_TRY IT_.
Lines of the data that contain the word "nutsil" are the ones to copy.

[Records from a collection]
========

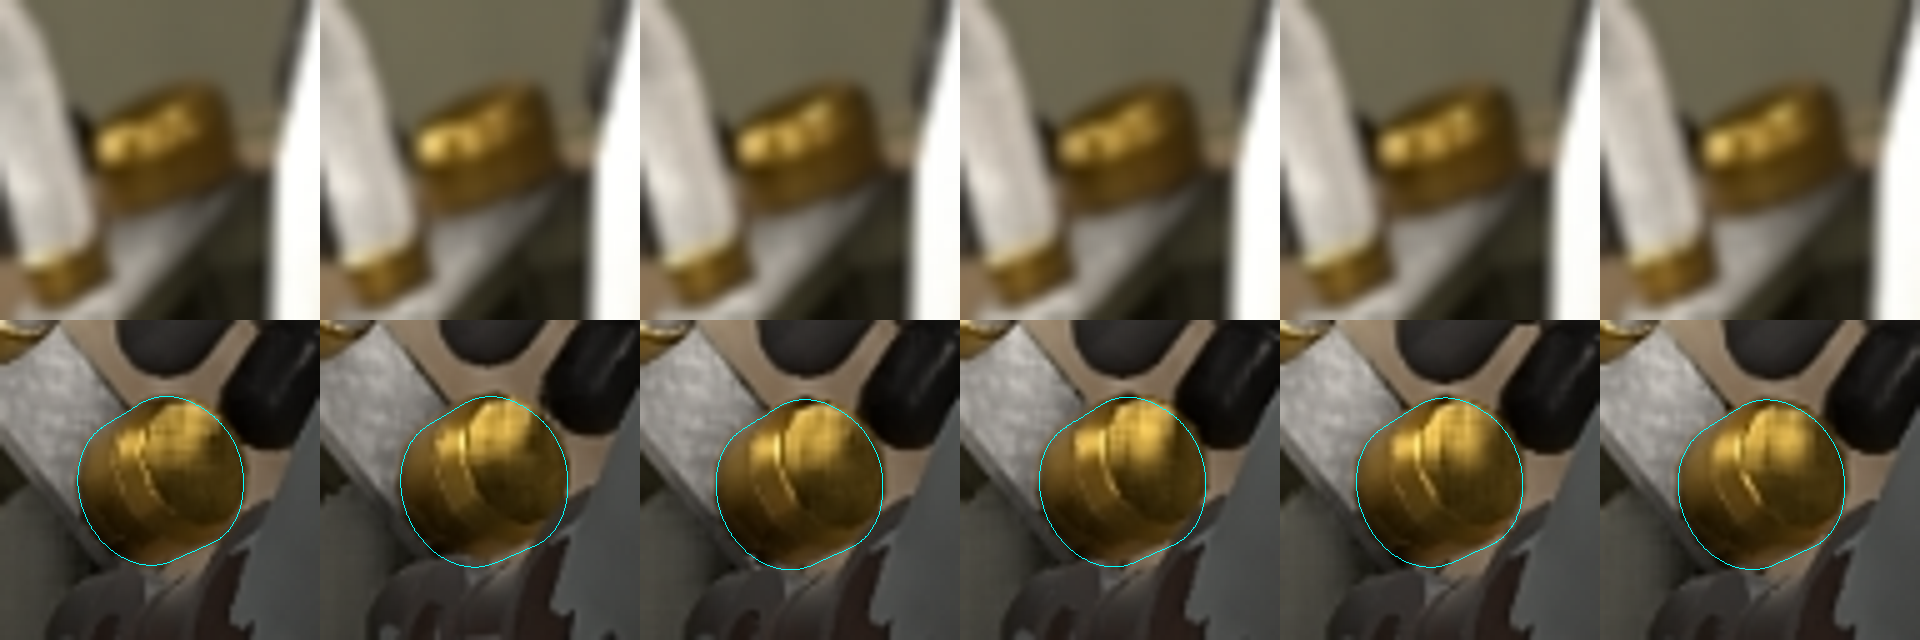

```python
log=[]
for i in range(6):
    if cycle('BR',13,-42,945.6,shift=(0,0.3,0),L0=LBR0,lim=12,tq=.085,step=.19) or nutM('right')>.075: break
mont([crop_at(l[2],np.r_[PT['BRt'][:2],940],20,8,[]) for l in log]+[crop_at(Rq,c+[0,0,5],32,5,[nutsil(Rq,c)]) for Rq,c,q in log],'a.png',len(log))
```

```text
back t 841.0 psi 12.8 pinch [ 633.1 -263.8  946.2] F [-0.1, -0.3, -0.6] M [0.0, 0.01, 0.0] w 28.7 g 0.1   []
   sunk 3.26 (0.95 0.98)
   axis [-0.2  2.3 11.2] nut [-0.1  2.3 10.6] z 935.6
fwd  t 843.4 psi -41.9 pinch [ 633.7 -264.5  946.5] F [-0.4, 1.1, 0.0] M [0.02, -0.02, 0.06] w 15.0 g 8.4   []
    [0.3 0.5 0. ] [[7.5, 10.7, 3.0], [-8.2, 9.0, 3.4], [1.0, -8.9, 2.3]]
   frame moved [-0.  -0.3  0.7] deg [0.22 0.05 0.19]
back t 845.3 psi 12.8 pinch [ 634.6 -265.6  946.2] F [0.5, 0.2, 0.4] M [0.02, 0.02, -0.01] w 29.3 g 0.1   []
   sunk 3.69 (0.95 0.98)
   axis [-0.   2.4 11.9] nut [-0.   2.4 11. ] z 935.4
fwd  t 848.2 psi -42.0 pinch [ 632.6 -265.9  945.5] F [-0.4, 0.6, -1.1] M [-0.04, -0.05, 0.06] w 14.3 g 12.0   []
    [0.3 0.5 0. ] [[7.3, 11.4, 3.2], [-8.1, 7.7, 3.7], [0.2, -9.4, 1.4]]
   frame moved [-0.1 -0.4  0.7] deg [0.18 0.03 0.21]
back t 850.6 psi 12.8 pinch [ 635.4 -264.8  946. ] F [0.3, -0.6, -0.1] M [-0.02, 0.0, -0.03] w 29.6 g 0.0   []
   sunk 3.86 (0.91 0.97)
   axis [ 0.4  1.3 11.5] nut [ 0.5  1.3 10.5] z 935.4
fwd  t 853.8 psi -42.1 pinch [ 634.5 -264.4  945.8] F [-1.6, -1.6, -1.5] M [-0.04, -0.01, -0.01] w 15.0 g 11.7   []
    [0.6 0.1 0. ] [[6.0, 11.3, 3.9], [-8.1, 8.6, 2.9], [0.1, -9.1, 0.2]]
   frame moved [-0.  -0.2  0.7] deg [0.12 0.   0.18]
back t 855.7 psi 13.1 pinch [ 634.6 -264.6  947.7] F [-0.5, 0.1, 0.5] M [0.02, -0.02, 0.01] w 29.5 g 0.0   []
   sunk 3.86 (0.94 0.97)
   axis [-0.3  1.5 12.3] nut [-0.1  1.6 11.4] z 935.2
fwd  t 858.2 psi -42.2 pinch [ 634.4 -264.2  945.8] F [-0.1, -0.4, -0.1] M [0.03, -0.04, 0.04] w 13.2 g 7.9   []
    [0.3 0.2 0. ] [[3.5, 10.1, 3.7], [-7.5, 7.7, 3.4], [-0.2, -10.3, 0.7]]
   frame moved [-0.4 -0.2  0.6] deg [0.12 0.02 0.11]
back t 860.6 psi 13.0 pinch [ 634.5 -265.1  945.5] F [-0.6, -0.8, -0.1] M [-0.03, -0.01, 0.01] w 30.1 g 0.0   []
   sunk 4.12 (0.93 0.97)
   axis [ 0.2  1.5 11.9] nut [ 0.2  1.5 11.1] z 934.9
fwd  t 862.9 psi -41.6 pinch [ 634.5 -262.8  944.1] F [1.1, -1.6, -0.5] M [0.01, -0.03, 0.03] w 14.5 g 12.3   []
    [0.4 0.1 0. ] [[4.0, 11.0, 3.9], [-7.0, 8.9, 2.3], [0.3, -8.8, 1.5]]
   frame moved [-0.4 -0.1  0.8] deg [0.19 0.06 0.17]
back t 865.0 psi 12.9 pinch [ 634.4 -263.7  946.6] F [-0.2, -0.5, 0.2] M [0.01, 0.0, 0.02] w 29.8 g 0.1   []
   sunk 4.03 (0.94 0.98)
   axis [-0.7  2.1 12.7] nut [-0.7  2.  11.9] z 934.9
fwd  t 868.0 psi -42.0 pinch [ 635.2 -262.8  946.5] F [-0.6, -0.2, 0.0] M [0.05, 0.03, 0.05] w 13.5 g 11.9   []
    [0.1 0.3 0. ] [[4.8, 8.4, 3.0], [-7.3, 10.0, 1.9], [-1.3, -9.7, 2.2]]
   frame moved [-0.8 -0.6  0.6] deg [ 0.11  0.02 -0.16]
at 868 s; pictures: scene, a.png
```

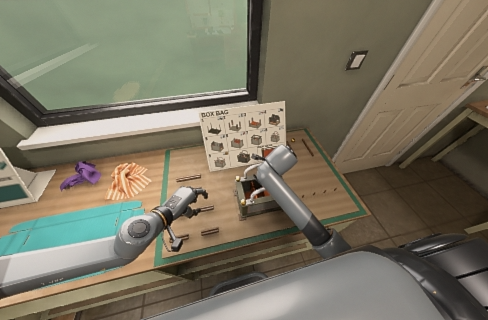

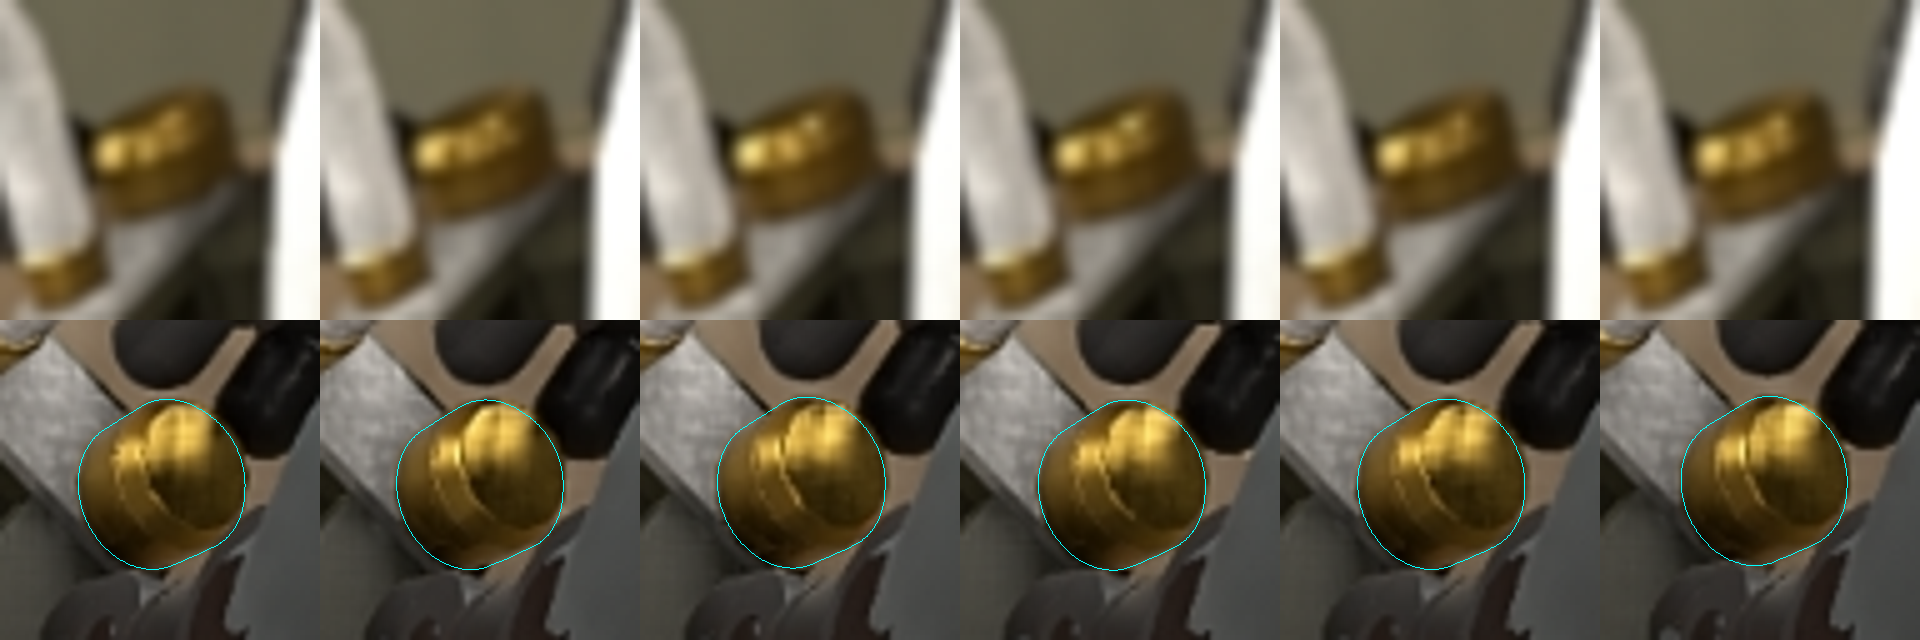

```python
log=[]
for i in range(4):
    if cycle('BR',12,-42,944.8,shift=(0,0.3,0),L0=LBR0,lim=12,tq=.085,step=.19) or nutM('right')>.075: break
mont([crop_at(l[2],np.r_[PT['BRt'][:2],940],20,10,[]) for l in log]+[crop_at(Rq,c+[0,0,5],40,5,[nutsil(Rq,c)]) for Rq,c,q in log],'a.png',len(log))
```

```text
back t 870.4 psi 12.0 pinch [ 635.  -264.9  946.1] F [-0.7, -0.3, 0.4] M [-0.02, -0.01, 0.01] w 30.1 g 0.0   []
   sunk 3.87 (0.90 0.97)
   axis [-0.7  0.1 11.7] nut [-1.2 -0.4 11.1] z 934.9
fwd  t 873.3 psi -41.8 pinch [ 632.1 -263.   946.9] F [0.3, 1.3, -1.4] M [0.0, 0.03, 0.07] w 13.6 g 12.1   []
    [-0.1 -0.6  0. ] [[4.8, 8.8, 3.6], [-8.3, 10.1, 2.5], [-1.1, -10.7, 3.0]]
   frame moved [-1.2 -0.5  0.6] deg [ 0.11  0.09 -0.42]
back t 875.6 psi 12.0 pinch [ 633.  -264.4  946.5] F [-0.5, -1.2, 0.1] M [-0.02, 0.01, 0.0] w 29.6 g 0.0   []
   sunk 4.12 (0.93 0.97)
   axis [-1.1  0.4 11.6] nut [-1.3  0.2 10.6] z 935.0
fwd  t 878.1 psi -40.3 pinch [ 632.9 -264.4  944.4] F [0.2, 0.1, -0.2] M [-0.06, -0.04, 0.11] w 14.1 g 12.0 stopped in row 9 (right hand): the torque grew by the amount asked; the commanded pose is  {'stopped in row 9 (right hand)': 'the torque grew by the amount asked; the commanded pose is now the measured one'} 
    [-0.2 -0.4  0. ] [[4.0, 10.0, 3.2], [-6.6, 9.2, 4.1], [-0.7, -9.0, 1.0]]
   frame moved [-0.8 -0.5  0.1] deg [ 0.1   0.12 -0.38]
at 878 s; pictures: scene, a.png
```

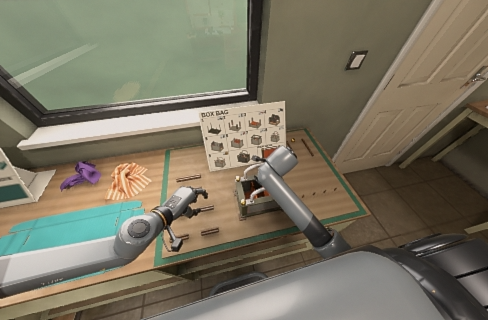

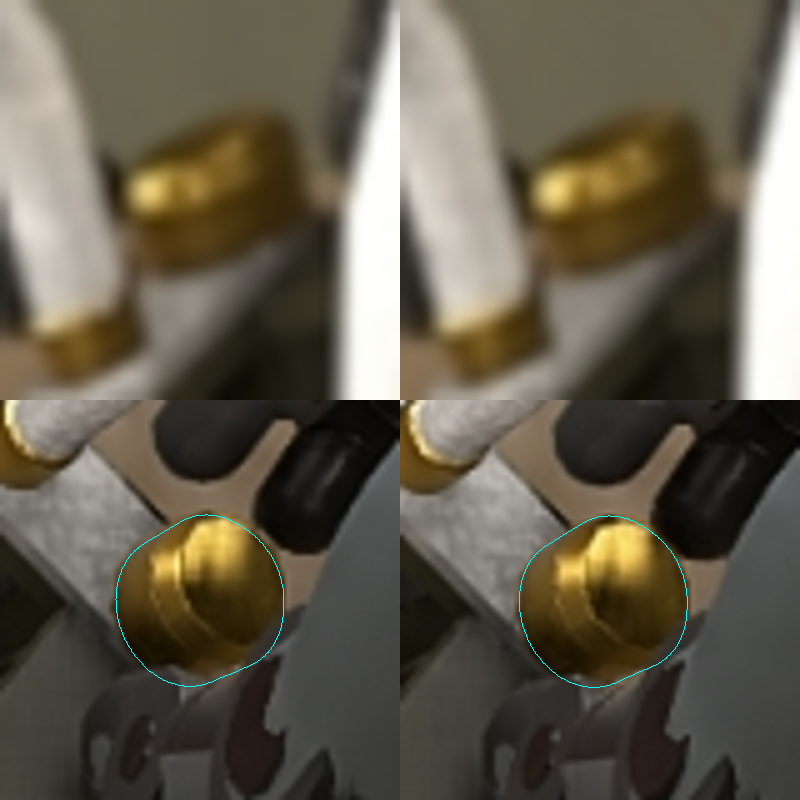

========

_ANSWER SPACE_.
mont([crop_at(l[2],np.r_[PT['BRt'][:2],940],20,8,[]) for l in log]+[crop_at(Rq,c+[0,0,5],32,5,[nutsil(Rq,c)]) for Rq,c,q in log],'a.png',len(log))
mont([crop_at(l[2],np.r_[PT['BRt'][:2],940],20,10,[]) for l in log]+[crop_at(Rq,c+[0,0,5],40,5,[nutsil(Rq,c)]) for Rq,c,q in log],'a.png',len(log))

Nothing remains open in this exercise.